I can only laugh, because however slowly his novels may move at times, he captures me with his prose and holds me.

His newest novel, The Fool of New York City, is one of the shorter books he’s written: at under 300 pages, it’s not even very hefty. The story within the covers, though, is filled with characters who you know and love by the end, who may fill your mind with their own stories if you let them.

I am desperate for the bathroom. I close its door and take care to slide its bolt into locked position. Are there dimensions to the personalities of giants that are better left unknown? He could have overpowered me but has chosen not to do so. This tells me something. Though I do not feel safe, neither do I feel unsafe. His name is Billy, like a little boy strolling through a wheat field. My name is Francisco, like a little boy on a donkey revolving around a grape press. Or a darker Francisco wrestling with the witches embedded in oil paint. Beyond that, nothing is certain.

My face in the mirror is disturbing. Who are you? The eyes tell me nothing, large and brown with black lashes and brows. A head full of heavy dark curls. Olive skinned. Am I Italian? Or Middle Eastern?

Francisco is found by Billy, and the two become friends. Billy takes care of Francisco and tries to help him remember his life; because of his amnesia, he’s convinced he is Francisco de Goya (as in the 18th century painter) and just aging a lot differently than the rest of the world.

O’Brien’s characters are long on character: Billy is at least 7 feet tall, lives in an abandoned building that he’s remodeling, keeps hens on the roof, and views himself as a rescuer. He’s simple in a way that’s pure innocence and good in a way that’s sheer saint.

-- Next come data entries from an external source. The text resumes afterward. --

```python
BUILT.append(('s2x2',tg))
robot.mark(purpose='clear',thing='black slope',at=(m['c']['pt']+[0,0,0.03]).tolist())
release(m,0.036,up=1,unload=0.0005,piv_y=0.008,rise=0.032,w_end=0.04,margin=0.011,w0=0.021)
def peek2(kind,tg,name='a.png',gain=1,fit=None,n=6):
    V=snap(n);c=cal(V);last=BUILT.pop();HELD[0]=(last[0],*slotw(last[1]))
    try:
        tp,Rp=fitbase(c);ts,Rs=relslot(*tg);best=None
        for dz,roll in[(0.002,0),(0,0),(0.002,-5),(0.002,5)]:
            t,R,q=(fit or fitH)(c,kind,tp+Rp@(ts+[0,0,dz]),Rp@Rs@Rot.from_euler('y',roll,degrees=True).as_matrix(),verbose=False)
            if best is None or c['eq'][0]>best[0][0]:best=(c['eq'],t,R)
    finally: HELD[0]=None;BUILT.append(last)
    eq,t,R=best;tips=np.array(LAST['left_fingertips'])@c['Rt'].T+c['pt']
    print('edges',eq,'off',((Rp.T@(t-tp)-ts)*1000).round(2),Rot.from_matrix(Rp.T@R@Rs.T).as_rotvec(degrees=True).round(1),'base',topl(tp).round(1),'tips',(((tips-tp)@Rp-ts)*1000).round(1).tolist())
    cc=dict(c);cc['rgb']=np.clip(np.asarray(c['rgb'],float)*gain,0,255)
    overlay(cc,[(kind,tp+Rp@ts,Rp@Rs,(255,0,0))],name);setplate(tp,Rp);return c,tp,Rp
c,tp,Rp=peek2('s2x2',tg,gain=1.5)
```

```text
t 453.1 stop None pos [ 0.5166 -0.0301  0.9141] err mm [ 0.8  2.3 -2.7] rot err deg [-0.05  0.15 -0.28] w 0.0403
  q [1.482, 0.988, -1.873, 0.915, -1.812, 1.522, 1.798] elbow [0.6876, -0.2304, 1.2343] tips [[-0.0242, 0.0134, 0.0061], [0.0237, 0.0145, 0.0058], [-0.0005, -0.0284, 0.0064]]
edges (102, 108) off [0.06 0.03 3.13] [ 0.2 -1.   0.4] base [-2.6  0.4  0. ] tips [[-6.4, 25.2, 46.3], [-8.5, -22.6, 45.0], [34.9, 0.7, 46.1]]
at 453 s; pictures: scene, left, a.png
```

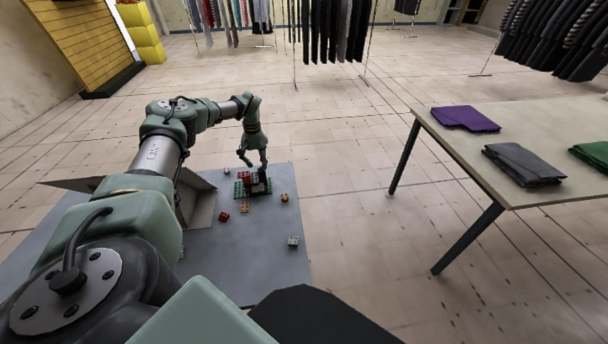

And if I’m talking as though I’ve met him, it’s because that’s how I feel after reading this book, that I met Billy Revere and shared some omelets with him, perhaps watched him as he jogged through Central Park.

Francisco eventually finds his way into his true identity, thanks to Billy’s patient support and help. There’s even a bit of a “happily ever after” to this (not so un-O’Brien-like, that)…but not without some wondering.

There were parts of this story that were harrowing and there’s a depth of feeling that I appreciated…I didn’t relate with the specifics, but there’s a mourning and a sorrowing within the story, central to both the main characters, that is, quite possibly, very human. It’s beautifully extracted and woven together in a beautiful tapestry.